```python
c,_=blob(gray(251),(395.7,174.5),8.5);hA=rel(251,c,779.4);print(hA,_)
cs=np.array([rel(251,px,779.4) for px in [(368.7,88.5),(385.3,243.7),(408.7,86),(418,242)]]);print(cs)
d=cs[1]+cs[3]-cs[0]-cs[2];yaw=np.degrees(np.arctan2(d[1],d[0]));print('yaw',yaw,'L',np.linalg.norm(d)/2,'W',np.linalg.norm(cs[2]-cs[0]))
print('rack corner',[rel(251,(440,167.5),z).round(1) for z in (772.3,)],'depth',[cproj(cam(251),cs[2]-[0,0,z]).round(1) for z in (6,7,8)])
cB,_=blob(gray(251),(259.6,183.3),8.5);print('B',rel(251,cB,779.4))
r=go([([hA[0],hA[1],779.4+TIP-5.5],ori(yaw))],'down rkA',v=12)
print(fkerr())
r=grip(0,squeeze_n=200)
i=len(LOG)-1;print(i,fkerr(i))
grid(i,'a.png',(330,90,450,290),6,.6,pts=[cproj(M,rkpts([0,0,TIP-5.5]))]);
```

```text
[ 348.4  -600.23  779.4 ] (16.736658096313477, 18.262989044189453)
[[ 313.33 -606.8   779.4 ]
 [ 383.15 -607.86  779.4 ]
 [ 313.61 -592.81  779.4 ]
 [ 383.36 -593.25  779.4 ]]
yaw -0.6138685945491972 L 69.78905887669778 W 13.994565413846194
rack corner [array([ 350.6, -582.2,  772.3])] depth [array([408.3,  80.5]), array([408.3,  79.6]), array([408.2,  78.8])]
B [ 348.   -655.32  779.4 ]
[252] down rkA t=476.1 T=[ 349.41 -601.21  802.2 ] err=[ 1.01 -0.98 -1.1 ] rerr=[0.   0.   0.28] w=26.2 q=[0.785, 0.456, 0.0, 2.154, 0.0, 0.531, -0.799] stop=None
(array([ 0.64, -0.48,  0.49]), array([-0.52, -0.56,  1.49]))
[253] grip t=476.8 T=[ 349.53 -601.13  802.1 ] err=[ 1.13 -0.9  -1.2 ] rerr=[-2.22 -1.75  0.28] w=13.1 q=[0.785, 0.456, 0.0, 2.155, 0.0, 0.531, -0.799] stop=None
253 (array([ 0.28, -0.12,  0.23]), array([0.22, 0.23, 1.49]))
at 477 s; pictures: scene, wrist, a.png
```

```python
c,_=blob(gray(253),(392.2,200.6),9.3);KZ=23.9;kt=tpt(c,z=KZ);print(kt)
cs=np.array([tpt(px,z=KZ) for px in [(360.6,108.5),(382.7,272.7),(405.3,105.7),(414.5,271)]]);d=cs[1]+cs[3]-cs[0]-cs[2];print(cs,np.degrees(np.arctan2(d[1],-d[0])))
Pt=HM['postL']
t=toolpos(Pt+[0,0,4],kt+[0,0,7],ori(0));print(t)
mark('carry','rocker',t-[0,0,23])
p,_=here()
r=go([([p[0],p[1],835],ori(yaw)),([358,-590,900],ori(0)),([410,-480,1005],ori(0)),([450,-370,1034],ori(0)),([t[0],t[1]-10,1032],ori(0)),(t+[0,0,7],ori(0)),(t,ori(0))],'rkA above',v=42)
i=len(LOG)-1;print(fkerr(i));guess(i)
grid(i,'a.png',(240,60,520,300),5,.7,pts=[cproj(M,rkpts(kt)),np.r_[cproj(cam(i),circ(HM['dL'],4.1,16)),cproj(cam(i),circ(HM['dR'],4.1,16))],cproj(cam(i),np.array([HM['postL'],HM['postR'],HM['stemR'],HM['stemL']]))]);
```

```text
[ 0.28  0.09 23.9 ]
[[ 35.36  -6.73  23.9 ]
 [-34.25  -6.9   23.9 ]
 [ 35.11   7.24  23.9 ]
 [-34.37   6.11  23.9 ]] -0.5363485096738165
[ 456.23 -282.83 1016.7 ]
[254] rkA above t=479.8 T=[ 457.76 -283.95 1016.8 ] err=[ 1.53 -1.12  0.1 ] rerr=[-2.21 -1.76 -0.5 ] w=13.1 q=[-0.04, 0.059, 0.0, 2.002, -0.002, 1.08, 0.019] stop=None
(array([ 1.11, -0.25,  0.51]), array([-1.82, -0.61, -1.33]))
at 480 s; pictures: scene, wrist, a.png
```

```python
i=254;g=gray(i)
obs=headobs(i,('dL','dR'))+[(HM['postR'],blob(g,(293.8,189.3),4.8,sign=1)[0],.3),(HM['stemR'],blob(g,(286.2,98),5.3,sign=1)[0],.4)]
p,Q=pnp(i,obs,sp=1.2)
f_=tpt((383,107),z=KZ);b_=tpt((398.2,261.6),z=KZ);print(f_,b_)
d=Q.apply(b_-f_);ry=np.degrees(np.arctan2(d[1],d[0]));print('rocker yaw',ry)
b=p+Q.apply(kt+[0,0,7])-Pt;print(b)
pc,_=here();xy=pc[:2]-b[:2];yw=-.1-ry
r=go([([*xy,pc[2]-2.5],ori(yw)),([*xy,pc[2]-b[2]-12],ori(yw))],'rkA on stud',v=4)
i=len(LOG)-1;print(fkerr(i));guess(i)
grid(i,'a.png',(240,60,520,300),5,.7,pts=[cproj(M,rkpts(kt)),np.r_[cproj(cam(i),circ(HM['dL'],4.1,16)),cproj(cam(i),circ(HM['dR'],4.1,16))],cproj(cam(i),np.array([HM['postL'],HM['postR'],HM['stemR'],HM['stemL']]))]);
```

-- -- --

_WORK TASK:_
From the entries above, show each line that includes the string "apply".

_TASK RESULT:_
d=Q.apply(b_-f_);ry=np.degrees(np.arctan2(d[1],d[0]));print('rocker yaw',ry)
b=p+Q.apply(kt+[0,0,7])-Pt;print(b)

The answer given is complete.